Differences Between the Ionization Electrode of Gas Burners and the Photoresistor of Oil Burners

The flame detection devices (ionization electrode vs. photoresistor) in gas burners and oil burners differ significantly in principle, application, and operation. A detailed comparison is as follows:

1. Working Principle

• Ionization Electrode (Gas Burner)

  • Principle: Utilizes the conductivity of the flame. The high-temperature ionized gas in a gas flame can conduct electricity. When the electrode contacts the flame, it forms a microcurrent circuit, and the detection system confirms flame presence via the current signal.

  • Characteristics: Requires direct contact with the flame and relies on the ionization properties of the flame.

• Photoresistor (Oil Burner)

  • Principle: Utilizes the flame's optical radiation. Oil combustion produces visible light or infrared rays, and the photoresistor detects specific wavelengths of light. Its resistance changes with light intensity, triggering the control circuit.

  • Characteristics: Non-contact detection, dependent on the flame's optical properties.

2. Applicable Fuels

• Ionization Electrode

  • Primarily used for gaseous fuels (e.g., natural gas, liquefied petroleum gas) because gas flames have high ionization levels and strong conductivity.

  • Not suitable for oil fuels, as oil combustion produces carbon particles that may contaminate the electrode, and the ionization signal is weaker.

• Photoresistor

  • Mainly used for liquid fuels (e.g., diesel, heavy oil) because oil combustion generates bright flames and strong infrared radiation, making it ideal for optical detection.

  • Can also be used for gas flames but requires protection from ambient light interference.

3. Installation & Maintenance

• Ionization Electrode

  • Installation: Must extend into the flame, requiring precise positioning.

  • Maintenance: Prone to carbon buildup or corrosion, requiring regular cleaning or replacement.

• Photoresistor

  • Installation: Aligned with the flame through a viewing window or probe, avoiding direct high-temperature exposure.
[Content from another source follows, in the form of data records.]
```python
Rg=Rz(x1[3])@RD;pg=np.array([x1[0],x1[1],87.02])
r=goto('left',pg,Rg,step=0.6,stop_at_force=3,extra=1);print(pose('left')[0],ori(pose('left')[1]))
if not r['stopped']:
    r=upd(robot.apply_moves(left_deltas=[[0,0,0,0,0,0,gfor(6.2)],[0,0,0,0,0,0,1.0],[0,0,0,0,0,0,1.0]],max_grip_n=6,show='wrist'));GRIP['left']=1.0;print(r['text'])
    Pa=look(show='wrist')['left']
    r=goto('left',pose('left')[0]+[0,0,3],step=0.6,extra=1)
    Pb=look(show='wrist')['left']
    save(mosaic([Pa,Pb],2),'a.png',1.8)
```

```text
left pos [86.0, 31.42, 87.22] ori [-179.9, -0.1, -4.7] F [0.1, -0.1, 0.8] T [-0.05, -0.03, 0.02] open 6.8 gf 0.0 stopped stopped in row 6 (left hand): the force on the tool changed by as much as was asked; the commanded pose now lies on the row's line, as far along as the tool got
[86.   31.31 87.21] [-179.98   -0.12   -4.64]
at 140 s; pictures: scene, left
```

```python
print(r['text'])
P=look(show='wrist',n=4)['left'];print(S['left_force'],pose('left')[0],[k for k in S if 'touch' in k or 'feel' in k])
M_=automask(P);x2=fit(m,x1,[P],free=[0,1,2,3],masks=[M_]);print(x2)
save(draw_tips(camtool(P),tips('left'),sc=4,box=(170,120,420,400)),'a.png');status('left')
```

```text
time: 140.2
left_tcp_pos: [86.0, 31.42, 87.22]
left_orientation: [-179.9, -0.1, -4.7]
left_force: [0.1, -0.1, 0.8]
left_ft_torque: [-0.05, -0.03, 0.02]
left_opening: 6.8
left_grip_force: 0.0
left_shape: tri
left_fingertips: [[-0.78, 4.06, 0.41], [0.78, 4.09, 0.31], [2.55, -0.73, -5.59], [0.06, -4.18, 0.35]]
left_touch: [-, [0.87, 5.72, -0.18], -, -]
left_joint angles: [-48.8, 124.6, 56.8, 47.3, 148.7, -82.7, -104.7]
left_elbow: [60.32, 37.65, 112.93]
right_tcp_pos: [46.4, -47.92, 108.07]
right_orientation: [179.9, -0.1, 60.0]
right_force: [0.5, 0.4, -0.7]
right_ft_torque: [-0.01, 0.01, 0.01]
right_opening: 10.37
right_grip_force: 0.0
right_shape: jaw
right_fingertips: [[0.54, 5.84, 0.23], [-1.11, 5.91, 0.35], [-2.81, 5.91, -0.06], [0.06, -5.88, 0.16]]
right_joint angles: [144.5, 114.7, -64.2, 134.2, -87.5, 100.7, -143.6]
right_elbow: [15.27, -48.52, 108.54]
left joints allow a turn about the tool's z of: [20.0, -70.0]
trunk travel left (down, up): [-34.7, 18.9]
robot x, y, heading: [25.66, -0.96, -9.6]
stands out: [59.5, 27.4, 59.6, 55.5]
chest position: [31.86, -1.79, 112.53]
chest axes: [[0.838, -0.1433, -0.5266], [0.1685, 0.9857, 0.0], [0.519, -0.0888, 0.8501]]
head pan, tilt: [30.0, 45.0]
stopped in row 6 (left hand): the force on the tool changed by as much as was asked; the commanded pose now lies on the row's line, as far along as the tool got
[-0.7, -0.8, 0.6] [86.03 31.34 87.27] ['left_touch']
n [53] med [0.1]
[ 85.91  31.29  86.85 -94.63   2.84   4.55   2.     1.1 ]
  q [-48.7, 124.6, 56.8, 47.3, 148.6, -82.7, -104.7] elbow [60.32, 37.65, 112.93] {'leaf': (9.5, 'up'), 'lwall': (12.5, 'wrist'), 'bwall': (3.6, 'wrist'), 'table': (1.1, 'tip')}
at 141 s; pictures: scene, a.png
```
  • Maintenance: Lens contamination may affect sensitivity, requiring periodic cleaning.

4. Comparison of Advantages & Disadvantages

5. Typical Applications

• Ionization Electrode: Household gas boilers, industrial gas burners.

• Photoresistor: Oil-fired boilers, industrial furnaces, heavy machinery combustion systems.

Key Differences Summary

• Detection Mechanism: Ionization electrodes rely on conductivity; photoresistors rely on optical signals.

• Fuel Suitability: Preferred for gas—ionization electrode; preferred for oil—photoresistor.

• Maintenance Needs: Ionization electrodes require more frequent maintenance; photoresistors demand higher environmental cleanliness.

Selection should be based on fuel type, environmental conditions, and maintenance costs.